Я притягиваю к себе один из полученных от Паулины листов и пишу:
«Тогда остается самый верный способ: воспользоваться правом на свободу творчества».
— Что это за зверь такой — свобода творчества — и с чем его едят? — хмыкает он.
Пригнувшись к столу, почти касаясь правым ухом «Дюка Степановича», я поясняю прерывистым шепотом:
— Возможность самовыражения. Мы не можем заставить мир прекратить свое броуново движение, остановиться, разинуть рот и внимать нашим истинам. Но мы можем выразить их на полотне или на бумаге. В надежде, что они кого-то все-таки заинтересуют. Найдут отклик. И никто нас тут, на прогнившем Западе, за это не арестует и не посадит в психушку. Ваш друг, насколько я понимаю, достаточно молод, безусловно умен и образован… Как теперь говорят, обладает потенциалом… Но при этом…
Инспекционные старушенции придвигаются еще на шаг, и я смолкаю.
— Так что же? — поторапливает он. — Обладает потенциалом, но… Что за «но»?

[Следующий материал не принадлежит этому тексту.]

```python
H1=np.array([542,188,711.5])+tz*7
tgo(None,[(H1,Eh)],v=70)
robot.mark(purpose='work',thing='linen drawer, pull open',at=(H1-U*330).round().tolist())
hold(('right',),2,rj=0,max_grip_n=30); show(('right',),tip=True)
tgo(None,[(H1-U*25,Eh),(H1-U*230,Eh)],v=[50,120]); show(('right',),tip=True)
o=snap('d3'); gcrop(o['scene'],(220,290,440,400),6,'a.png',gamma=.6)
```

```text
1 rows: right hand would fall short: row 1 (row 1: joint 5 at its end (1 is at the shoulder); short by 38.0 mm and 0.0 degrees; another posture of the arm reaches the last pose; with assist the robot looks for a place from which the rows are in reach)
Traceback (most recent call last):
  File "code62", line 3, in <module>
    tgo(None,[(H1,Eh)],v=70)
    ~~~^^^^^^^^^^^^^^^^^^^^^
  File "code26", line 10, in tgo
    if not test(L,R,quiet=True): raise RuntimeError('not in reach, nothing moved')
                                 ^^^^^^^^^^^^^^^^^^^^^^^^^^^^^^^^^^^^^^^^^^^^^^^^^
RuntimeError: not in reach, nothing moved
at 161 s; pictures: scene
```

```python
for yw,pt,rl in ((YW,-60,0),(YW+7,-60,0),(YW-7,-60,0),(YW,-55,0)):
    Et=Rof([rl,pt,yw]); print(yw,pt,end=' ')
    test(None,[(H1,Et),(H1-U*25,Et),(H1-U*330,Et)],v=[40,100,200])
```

— Не знаю, — лукаво избегаю я четких формулировок. — Трудно судить по одному этому тексту… Но все-таки: почему такой охват? Что за стремление объять необъятное? Вы знаете, такое впечатление… как будто он все время мчится вперед и дальше в надежде от чего-то удрать. Бежит по вековому бору и все время прячется то за одно дерево, то за другое. Как будто спасается от погони. Боится остановиться. К чему эти метания от одной эпохи к другой? Вообще — почему эпистолярный жанр? Почему бы не выступить с серьезной статьей, посвященной определенному событию или явлению? Не бурчать себе под нос, а заняться каким-нибудь серьезным историческим исследованием. Извините меня, может, я ошибаюсь, но мне кажется, ваш друг… чем-то непоправимо травмирован… Удирает от самого себя. Человек из футляра. Душа стиснута обручами…
— Витиевато выражаетесь.
— Ну уж — не витиеватее Фридлянда. Боится высунуться. Сквозняков боится. Боится привлечь внимание. Ответственности страшится. Не дай Бог, заметят и пришибут. Прячется за спины разных хроникеров, повторяет, может, и позабытые, но чужие слова. А где же собственная мысль? К чему все эти перечисления? Заполз под лавку и строчит там донос на всемирное несовершенство, заранее зная, что никто его всерьез не воспринимает. Никто не нагнется и не даст пинка. Не вытащит за шкирку на свет божий.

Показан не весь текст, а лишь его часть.